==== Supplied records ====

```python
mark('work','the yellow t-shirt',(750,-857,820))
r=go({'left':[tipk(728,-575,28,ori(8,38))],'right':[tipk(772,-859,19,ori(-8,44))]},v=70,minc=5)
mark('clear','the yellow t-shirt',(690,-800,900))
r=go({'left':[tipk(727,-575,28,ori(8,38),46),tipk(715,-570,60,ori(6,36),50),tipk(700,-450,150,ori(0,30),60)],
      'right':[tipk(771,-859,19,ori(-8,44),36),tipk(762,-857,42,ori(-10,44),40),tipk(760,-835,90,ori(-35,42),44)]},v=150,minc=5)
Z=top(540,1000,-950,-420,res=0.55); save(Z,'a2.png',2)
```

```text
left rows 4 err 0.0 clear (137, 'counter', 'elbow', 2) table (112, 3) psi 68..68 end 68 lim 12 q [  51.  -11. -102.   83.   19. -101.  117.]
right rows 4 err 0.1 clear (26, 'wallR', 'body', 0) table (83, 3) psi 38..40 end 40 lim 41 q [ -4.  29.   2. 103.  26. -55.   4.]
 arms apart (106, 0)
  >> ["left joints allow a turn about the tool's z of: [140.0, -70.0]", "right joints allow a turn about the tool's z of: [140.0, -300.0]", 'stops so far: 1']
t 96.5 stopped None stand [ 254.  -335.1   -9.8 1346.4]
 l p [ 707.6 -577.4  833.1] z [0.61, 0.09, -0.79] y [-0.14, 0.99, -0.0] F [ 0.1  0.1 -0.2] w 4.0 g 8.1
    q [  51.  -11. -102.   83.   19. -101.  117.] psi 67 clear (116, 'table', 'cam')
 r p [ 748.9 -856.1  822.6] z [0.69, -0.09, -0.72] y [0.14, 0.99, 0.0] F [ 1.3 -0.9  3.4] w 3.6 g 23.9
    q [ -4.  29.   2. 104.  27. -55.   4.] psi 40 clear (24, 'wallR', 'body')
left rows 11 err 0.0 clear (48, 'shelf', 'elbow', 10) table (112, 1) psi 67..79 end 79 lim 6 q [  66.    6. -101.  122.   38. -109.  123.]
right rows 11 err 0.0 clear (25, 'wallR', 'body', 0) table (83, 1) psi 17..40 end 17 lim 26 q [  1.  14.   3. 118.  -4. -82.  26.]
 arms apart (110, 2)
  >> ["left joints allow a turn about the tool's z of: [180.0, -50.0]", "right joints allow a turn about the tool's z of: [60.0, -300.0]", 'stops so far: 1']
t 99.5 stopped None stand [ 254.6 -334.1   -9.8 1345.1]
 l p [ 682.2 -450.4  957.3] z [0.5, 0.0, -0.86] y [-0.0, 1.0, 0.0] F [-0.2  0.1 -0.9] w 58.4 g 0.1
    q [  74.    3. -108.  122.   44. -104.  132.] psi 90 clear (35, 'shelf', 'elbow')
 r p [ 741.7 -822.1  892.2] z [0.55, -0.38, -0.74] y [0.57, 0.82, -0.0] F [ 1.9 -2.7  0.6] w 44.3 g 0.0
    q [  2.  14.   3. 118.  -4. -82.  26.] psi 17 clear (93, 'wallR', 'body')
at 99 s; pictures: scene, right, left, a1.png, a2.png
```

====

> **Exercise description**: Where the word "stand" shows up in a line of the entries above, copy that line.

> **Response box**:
t 96.5 stopped None stand [ 254.  -335.1   -9.8 1346.4]
t 99.5 stopped None stand [ 254.6 -334.1   -9.8 1345.1]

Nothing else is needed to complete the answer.